The U.S. Supreme Court dashed the last hopes of W.L. Gore & Assoc. its long-running patent war with C.R. Bard (NYSE:BCR) over vascular graft technology.
Last October Gore asked the Supremes to consider its appeal of a $186 million patent loss to Bard.
Today the high court denied that bid, whereupon Bard promptly filed a motion to compel payment in the U.S. District Court for Arizona, according to a regulatory filing.
Gore alleged that 1 of its engineers, Peter Cooper, invented a key claim in the patent in the early 1970s, according to a petition for a writ of certiorari filed with the high court.
The U.S. Court of Appeals for the Federal Circuit upheld Judge Mary Murguia of the U.S. District Court for Arizona in February 2012 (sending BCR shares up 2%) and affirmed that judgment in June 2012. Murguia ruled that the patent was invented by Dr. David Goldfarb, who later assigned it to Bard. Gore wanted the Supremes to rule that the patent was the joint invention of Cooper and Goldfarb, according to court documents.
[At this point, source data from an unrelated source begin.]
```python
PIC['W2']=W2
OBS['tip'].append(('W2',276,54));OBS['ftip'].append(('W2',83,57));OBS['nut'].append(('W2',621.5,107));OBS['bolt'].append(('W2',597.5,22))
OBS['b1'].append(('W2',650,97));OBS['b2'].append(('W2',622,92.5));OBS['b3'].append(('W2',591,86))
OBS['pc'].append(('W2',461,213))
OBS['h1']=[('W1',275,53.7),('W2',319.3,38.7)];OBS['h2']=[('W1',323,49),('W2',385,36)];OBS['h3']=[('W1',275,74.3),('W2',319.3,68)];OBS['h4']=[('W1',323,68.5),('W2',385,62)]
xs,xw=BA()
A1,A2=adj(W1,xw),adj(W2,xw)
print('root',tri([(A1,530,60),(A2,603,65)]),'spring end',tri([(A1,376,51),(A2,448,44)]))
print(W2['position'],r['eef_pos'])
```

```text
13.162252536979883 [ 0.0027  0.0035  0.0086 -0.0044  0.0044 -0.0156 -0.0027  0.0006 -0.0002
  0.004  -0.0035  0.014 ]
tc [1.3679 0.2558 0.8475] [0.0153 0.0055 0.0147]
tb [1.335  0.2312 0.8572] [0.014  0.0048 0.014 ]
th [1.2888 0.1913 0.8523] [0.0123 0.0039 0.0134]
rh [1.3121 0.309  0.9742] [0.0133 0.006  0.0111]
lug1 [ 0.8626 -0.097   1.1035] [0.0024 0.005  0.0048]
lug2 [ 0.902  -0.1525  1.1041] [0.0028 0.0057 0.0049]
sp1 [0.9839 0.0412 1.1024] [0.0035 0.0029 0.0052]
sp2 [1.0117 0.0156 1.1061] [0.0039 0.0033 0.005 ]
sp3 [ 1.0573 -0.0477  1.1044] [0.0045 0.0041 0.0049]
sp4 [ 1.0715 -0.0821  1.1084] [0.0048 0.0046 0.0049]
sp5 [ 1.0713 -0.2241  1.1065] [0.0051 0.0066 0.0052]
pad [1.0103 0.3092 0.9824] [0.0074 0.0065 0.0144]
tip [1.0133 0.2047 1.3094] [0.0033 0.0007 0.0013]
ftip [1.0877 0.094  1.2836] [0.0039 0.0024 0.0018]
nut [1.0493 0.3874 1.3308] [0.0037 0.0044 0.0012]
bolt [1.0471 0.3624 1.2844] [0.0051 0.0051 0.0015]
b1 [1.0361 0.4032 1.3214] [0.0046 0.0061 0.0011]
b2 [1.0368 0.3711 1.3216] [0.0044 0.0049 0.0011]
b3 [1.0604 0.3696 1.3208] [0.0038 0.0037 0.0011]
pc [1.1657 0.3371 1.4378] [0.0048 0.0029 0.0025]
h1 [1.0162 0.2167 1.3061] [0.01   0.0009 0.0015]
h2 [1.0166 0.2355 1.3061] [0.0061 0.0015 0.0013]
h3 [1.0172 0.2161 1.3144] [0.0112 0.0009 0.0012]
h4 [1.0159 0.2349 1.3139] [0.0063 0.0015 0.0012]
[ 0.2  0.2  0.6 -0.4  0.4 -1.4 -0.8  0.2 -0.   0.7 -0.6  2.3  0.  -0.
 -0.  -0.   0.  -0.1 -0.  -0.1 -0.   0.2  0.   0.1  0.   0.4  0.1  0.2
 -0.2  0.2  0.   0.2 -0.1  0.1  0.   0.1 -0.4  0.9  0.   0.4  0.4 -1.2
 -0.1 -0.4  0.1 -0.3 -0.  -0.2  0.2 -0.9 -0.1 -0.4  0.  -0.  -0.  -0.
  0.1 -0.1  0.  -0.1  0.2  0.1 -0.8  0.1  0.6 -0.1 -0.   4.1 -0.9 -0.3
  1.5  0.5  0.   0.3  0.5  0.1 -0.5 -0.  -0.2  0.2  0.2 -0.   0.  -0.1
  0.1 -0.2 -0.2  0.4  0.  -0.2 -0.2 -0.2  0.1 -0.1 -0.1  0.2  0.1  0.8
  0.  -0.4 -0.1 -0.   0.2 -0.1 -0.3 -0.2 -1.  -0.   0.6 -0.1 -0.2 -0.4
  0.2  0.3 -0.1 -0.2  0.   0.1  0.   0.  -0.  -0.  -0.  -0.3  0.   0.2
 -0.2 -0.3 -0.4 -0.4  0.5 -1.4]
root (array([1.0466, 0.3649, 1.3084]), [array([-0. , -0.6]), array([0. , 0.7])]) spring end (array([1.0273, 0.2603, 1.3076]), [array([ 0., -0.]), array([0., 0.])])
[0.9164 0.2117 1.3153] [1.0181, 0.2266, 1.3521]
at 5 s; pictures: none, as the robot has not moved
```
The appeals court’s decision in June overturned a portion of its prior ruling that Gore pay C.R. Bard $371 million for infringing a vascular graft patent, ordering the lower court to reconsider its decision that the infringement was willful. Murguia’s decision had boosted Bard’s initial $185.6 million award to $371.2 million, prompting Gore to appeal (her reconsideration of the willfulness issue is still under way). Gore then appealed to the Supreme Court in October 2012.